同士討ちになってはいけないので、弓矢での援護も出来ず、魔法を使える者は後方にいた。グランゼルは、足下の石はおろか自身のヘルメットまで脱いで投擲したが、間に合わない。フォーゼとグランゼルが駆け寄り左右からスカイゼルの腕を掴んで立ち上がらせるとマッハが目の前に降りて来た。
「親父、大丈夫か。」
「ああ。こんなもん、なんでもねえ。」
「強がり言うな。兄貴、ここは一旦退こう。」
「ふん。アーナム人に味方するドワーフか。嘆かわしいものよ。」
スカイゼル、グランゼル、フォーゼが一斉にマッハに飛び掛かったが、バックステップで躱され、逆に反撃を喰らった。悪魔が得意とする黒マナを使った魔法だ。
「疫病吐き!」
ドワーフ三人とも血を吐いて倒れた。毒に侵されている。ジワジワと苦しめられる嫌らしい魔法。それでも立ち上がるドワーフたち。
「ゾレイの名において命ずる。己の心の声を聴き、その怒りを解放。裏切り者を始末せよ。とどめの交渉!」
マッハは続けざまに呪文を唱える。この呪文の対象は、スカイゼル。スカイゼルは白目をむくと、背筋が伸びた。愛用の戦斧を拾い上げると横を向き、グランゼルに斧を振り下ろす。
「どうした兄貴!悪魔に憑かれたか!? 」
グランゼルは咄嗟にスカイゼルの一撃を斧の柄で受けたが、受けきれず、左肩には斧の刃が喰い込んでいる。グランゼルの胸に生暖かい血が流れ出る。
「おい、何やってんだよ!馬鹿親父!」
フォーゼは戸惑いつつも自分には背を向けていた父スカイゼルを斬り伏せた。叔父グランゼルを助けるために。
「ああ、なんてことだ…。」
グランゼルが膝をつくと、マッハがシミターを抜き、容赦なくグランゼルの腹を一突き。青い羽織の勇敢なドワーフは毒で弱り、肩口に斧を喰らったうえに腹に刺され、血を吐き咽ながら前のめりに倒れた。
「うわああああ!」
フォーゼはマッハに向けて斧を振り、なんなく躱されるが、斧を振った勢いで、そのまま回し蹴り。

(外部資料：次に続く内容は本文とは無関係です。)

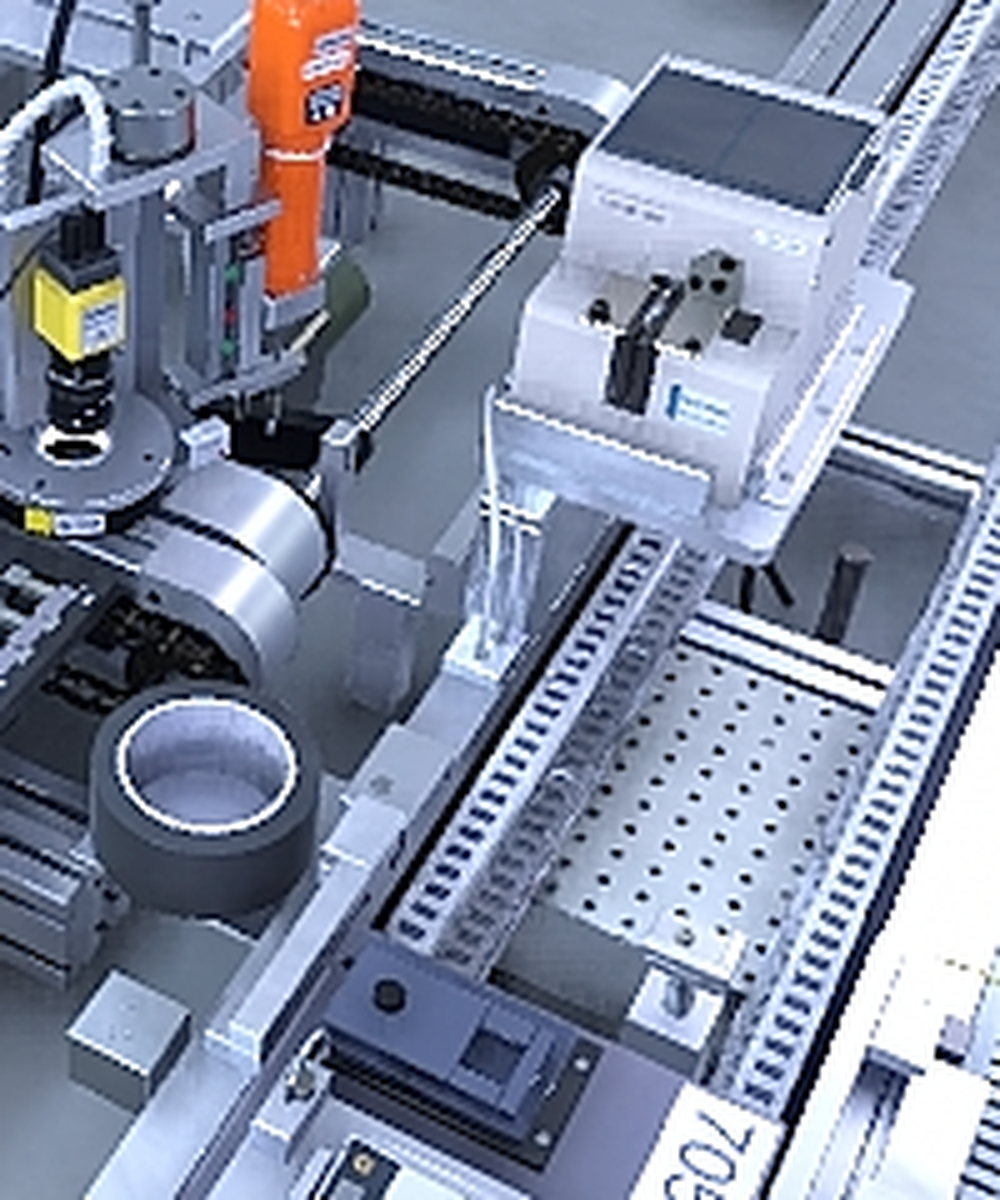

蹴りの威力で、両者とも弾け飛ぶが、その間に割って入るようにトリスタンの矢が飛んできて、マッハの左肩、三角筋に刺さった。
「フォーゼ殿、下がれ! その悪魔は私が倒す! レイチェル、ディーコン、彼の治療を頼む! 」
疾走する戦車の上からの狙撃だった。馬術に長けたロジャーが駆る戦車は誰よりも速く一番槍の部隊に追いついた。その戦車に同乗しているのが、トリスタンだったのは僥倖と言える。フレディが使っていた戦車には俺とクララが乗っているが、異世界人の俺では馬の扱いが下手なため、少し遅れていた。
そして、城の反対側、北側には鉱山都市デズモンンド・ロック・シティからのドワーフの戦士団が迫っていた。南側から入った俺たちミッドガーランド軍とで挟み撃ちにできるかもしれない。
スカイゼル と グランゼル のドワーフの兄弟が戦死。
でもまだドワーフの活躍の機会はあります。